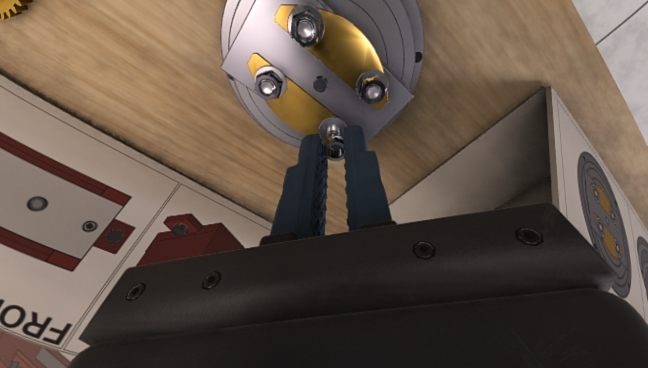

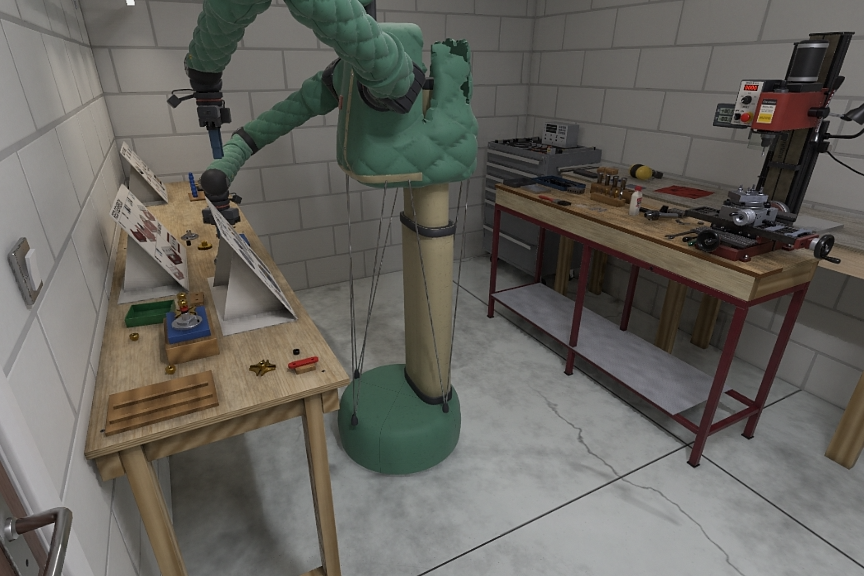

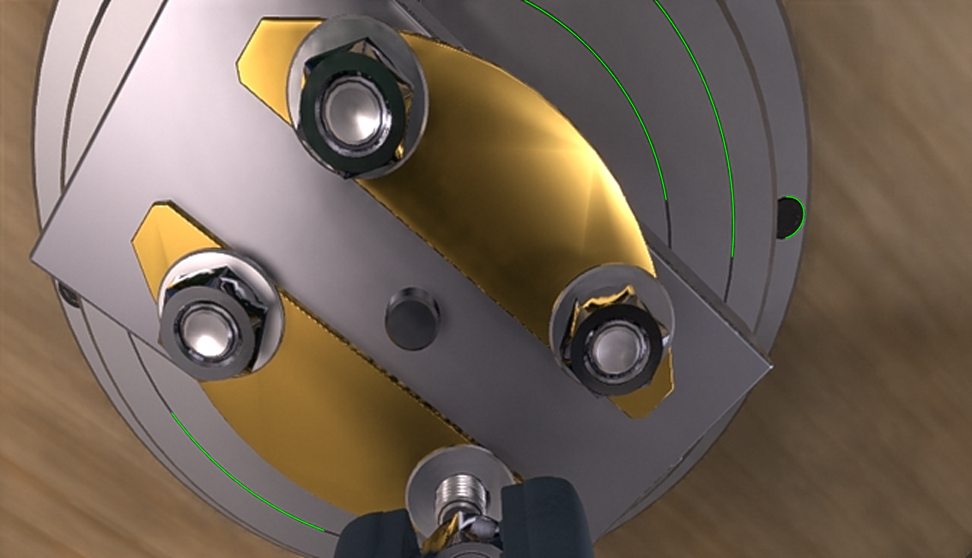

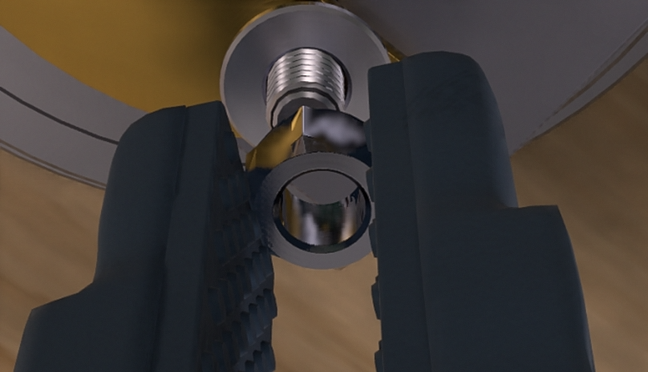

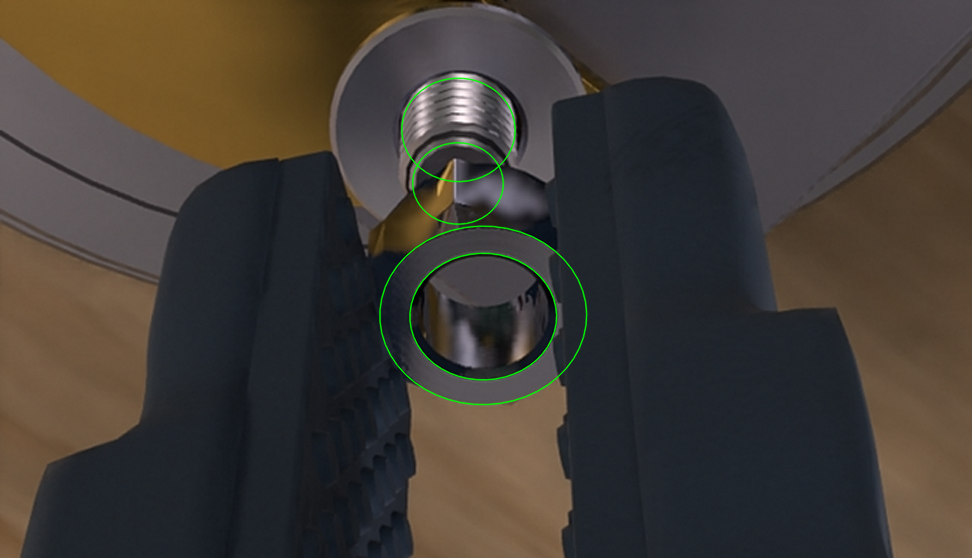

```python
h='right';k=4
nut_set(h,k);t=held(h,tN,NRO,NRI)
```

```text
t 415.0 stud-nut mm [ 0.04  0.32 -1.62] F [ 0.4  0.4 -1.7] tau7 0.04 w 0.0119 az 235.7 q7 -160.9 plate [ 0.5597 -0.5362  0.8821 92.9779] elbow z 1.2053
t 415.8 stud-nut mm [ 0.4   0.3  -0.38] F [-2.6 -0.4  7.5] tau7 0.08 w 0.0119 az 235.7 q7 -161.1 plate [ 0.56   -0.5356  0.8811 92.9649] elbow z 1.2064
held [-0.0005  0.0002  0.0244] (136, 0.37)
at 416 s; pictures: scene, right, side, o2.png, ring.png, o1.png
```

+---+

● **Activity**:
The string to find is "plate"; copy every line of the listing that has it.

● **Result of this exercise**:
t 415.0 stud-nut mm [ 0.04  0.32 -1.62] F [ 0.4  0.4 -1.7] tau7 0.04 w 0.0119 az 235.7 q7 -160.9 plate [ 0.5597 -0.5362  0.8821 92.9779] elbow z 1.2053
t 415.8 stud-nut mm [ 0.4   0.3  -0.38] F [-2.6 -0.4  7.5] tau7 0.08 w 0.0119 az 235.7 q7 -161.1 plate [ 0.56   -0.5356  0.8811 92.9649] elbow z 1.2064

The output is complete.